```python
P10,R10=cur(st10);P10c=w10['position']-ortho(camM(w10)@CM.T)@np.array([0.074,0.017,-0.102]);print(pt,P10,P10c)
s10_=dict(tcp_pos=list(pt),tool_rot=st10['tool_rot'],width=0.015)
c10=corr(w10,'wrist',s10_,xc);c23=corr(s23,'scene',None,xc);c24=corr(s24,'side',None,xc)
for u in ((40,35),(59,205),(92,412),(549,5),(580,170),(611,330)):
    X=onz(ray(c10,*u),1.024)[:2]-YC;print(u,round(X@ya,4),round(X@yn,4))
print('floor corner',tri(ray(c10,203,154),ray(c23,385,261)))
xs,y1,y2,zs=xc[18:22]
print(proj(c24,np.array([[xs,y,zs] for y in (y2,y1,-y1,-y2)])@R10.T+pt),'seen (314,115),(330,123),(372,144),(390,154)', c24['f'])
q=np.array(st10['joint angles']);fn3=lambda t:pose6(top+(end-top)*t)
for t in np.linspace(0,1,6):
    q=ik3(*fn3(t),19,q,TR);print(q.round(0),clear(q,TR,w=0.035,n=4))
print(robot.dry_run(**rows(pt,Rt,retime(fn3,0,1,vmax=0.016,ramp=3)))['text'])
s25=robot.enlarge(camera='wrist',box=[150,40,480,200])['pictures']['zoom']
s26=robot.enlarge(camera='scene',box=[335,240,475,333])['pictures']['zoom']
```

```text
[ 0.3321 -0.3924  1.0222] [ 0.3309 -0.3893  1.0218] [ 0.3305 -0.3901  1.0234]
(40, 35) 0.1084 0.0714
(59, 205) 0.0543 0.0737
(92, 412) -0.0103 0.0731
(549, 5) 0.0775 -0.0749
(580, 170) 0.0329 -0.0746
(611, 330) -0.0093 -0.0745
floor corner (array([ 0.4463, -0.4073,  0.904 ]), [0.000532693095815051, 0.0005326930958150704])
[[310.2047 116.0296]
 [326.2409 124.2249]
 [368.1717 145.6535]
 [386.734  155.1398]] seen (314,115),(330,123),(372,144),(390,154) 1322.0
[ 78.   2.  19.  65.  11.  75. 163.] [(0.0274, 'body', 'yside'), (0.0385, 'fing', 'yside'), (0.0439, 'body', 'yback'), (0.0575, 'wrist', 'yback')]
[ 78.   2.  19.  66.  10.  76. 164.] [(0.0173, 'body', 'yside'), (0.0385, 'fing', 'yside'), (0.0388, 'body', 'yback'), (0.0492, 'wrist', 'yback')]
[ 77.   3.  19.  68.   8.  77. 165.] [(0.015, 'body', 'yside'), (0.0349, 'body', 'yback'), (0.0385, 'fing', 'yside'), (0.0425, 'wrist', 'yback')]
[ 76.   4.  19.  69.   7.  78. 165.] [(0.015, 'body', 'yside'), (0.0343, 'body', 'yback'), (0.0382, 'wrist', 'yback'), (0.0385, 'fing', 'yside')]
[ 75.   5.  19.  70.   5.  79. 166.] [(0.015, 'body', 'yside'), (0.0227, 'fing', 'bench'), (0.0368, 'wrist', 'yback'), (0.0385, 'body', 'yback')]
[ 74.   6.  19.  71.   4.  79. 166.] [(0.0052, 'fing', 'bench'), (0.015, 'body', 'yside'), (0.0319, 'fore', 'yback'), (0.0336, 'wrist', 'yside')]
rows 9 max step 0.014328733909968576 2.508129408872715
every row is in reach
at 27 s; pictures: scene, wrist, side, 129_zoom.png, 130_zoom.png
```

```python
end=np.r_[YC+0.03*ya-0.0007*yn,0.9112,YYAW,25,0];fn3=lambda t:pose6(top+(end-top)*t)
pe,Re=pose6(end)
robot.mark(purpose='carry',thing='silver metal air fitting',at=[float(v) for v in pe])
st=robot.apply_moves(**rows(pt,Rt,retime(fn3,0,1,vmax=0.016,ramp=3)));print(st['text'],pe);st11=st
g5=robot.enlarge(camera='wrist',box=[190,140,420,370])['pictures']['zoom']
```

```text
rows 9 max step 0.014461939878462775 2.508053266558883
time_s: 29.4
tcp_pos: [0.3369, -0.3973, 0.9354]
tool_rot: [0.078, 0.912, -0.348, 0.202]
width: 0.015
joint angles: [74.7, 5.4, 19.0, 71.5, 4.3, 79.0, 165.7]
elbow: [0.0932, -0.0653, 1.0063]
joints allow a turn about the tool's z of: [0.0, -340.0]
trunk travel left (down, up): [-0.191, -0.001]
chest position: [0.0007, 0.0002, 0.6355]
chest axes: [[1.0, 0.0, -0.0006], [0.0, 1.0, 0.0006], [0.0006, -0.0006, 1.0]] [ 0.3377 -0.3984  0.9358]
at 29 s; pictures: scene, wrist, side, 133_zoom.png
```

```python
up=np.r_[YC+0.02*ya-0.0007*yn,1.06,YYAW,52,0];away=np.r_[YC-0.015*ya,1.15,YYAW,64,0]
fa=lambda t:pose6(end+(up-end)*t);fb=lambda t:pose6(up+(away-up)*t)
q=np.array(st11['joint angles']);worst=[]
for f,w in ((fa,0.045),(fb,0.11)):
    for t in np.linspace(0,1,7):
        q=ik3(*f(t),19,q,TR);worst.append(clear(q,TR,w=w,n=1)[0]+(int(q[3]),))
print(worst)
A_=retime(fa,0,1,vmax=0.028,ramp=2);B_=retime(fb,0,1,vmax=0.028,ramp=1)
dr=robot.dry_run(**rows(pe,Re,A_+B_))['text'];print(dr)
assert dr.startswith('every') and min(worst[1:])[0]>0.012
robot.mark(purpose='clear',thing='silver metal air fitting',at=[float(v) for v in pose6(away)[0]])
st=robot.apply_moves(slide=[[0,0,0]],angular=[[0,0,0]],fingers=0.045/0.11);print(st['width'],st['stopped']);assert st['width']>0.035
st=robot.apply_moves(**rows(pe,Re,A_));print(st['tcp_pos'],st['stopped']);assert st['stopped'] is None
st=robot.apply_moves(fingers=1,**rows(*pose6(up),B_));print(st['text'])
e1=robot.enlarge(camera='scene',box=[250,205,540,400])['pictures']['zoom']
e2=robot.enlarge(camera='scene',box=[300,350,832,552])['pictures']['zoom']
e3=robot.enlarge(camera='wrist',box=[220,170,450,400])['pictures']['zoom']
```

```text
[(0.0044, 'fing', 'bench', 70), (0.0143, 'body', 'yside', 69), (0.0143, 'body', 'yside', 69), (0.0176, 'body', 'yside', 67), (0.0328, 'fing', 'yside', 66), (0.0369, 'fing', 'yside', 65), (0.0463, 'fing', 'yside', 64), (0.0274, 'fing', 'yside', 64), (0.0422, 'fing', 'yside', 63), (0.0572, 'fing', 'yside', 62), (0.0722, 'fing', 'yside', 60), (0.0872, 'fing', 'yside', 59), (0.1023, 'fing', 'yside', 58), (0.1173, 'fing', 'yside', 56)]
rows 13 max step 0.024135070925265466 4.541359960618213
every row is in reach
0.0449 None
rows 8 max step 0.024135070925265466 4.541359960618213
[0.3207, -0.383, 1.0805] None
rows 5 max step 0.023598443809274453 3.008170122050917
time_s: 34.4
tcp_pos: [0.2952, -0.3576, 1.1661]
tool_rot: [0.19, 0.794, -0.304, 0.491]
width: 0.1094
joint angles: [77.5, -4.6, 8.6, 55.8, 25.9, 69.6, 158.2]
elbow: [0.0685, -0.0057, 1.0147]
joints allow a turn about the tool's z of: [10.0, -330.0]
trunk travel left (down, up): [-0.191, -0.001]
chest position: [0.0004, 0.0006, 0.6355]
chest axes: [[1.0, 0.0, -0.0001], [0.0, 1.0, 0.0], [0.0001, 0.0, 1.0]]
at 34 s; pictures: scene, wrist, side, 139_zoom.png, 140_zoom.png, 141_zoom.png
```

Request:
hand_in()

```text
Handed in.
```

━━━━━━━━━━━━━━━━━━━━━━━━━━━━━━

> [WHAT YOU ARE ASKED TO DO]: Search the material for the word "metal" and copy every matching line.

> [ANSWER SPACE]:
robot.mark(purpose='carry',thing='silver metal air fitting',at=[float(v) for v in pe])
robot.mark(purpose='clear',thing='silver metal air fitting',at=[float(v) for v in pose6(away)[0]])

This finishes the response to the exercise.